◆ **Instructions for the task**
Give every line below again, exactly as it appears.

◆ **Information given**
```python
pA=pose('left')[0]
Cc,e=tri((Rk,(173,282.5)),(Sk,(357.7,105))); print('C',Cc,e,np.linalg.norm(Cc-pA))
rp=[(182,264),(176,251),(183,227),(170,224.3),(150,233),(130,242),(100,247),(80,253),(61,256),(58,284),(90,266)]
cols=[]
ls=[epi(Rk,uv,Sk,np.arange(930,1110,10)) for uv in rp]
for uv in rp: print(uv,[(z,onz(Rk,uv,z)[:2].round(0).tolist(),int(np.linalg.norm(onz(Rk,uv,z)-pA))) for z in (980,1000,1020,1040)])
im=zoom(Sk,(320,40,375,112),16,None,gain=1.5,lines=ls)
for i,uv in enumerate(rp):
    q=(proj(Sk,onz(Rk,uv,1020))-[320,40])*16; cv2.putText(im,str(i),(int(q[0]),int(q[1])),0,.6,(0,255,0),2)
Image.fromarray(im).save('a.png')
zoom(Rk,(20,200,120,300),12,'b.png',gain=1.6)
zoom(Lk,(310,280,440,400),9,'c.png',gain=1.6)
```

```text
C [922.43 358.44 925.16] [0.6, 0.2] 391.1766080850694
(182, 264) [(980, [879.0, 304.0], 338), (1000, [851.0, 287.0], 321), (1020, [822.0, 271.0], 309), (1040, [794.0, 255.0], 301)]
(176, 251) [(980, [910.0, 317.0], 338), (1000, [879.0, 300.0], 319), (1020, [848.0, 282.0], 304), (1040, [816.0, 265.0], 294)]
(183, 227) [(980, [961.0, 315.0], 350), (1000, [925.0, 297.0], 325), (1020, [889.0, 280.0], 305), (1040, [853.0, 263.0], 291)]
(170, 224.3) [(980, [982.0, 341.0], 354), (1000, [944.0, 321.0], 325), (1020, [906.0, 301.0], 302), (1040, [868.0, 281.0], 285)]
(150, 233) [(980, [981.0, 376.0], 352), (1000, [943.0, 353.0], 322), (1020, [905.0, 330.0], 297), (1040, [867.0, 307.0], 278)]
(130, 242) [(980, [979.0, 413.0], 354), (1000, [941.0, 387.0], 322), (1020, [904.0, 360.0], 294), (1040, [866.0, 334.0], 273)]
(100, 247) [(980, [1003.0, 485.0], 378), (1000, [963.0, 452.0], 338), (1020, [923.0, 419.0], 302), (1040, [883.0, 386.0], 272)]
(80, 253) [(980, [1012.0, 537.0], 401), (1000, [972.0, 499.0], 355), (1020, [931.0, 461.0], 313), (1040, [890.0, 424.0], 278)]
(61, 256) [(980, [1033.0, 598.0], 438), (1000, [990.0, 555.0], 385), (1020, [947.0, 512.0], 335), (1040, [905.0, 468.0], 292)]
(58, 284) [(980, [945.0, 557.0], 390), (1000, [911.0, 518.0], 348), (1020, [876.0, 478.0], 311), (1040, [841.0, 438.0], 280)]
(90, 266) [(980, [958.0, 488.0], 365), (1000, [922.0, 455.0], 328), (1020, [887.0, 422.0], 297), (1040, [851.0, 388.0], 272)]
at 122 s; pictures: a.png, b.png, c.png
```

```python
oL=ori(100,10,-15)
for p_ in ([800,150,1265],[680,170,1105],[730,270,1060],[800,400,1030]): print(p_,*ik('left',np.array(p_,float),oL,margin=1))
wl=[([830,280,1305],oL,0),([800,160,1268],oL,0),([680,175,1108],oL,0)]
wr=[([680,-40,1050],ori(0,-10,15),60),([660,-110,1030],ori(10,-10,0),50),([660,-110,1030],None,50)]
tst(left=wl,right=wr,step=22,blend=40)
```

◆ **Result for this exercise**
```python
pA=pose('left')[0]
Cc,e=tri((Rk,(173,282.5)),(Sk,(357.7,105))); print('C',Cc,e,np.linalg.norm(Cc-pA))
rp=[(182,264),(176,251),(183,227),(170,224.3),(150,233),(130,242),(100,247),(80,253),(61,256),(58,284),(90,266)]
cols=[]
ls=[epi(Rk,uv,Sk,np.arange(930,1110,10)) for uv in rp]
for uv in rp: print(uv,[(z,onz(Rk,uv,z)[:2].round(0).tolist(),int(np.linalg.norm(onz(Rk,uv,z)-pA))) for z in (980,1000,1020,1040)])
im=zoom(Sk,(320,40,375,112),16,None,gain=1.5,lines=ls)
for i,uv in enumerate(rp):
    q=(proj(Sk,onz(Rk,uv,1020))-[320,40])*16; cv2.putText(im,str(i),(int(q[0]),int(q[1])),0,.6,(0,255,0),2)
Image.fromarray(im).save('a.png')
zoom(Rk,(20,200,120,300),12,'b.png',gain=1.6)
zoom(Lk,(310,280,440,400),9,'c.png',gain=1.6)
```

```text
C [922.43 358.44 925.16] [0.6, 0.2] 391.1766080850694
(182, 264) [(980, [879.0, 304.0], 338), (1000, [851.0, 287.0], 321), (1020, [822.0, 271.0], 309), (1040, [794.0, 255.0], 301)]
(176, 251) [(980, [910.0, 317.0], 338), (1000, [879.0, 300.0], 319), (1020, [848.0, 282.0], 304), (1040, [816.0, 265.0], 294)]
(183, 227) [(980, [961.0, 315.0], 350), (1000, [925.0, 297.0], 325), (1020, [889.0, 280.0], 305), (1040, [853.0, 263.0], 291)]
(170, 224.3) [(980, [982.0, 341.0], 354), (1000, [944.0, 321.0], 325), (1020, [906.0, 301.0], 302), (1040, [868.0, 281.0], 285)]
(150, 233) [(980, [981.0, 376.0], 352), (1000, [943.0, 353.0], 322), (1020, [905.0, 330.0], 297), (1040, [867.0, 307.0], 278)]
(130, 242) [(980, [979.0, 413.0], 354), (1000, [941.0, 387.0], 322), (1020, [904.0, 360.0], 294), (1040, [866.0, 334.0], 273)]
(100, 247) [(980, [1003.0, 485.0], 378), (1000, [963.0, 452.0], 338), (1020, [923.0, 419.0], 302), (1040, [883.0, 386.0], 272)]
(80, 253) [(980, [1012.0, 537.0], 401), (1000, [972.0, 499.0], 355), (1020, [931.0, 461.0], 313), (1040, [890.0, 424.0], 278)]
(61, 256) [(980, [1033.0, 598.0], 438), (1000, [990.0, 555.0], 385), (1020, [947.0, 512.0], 335), (1040, [905.0, 468.0], 292)]
(58, 284) [(980, [945.0, 557.0], 390), (1000, [911.0, 518.0], 348), (1020, [876.0, 478.0], 311), (1040, [841.0, 438.0], 280)]
(90, 266) [(980, [958.0, 488.0], 365), (1000, [922.0, 455.0], 328), (1020, [887.0, 422.0], 297), (1040, [851.0, 388.0], 272)]
at 122 s; pictures: a.png, b.png, c.png
```

```python
oL=ori(100,10,-15)
for p_ in ([800,150,1265],[680,170,1105],[730,270,1060],[800,400,1030]): print(p_,*ik('left',np.array(p_,float),oL,margin=1))
wl=[([830,280,1305],oL,0),([800,160,1268],oL,0),([680,175,1108],oL,0)]
wr=[([680,-40,1050],ori(0,-10,15),60),([660,-110,1030],ori(10,-10,0),50),([660,-110,1030],None,50)]
tst(left=wl,right=wr,step=22,blend=40)
```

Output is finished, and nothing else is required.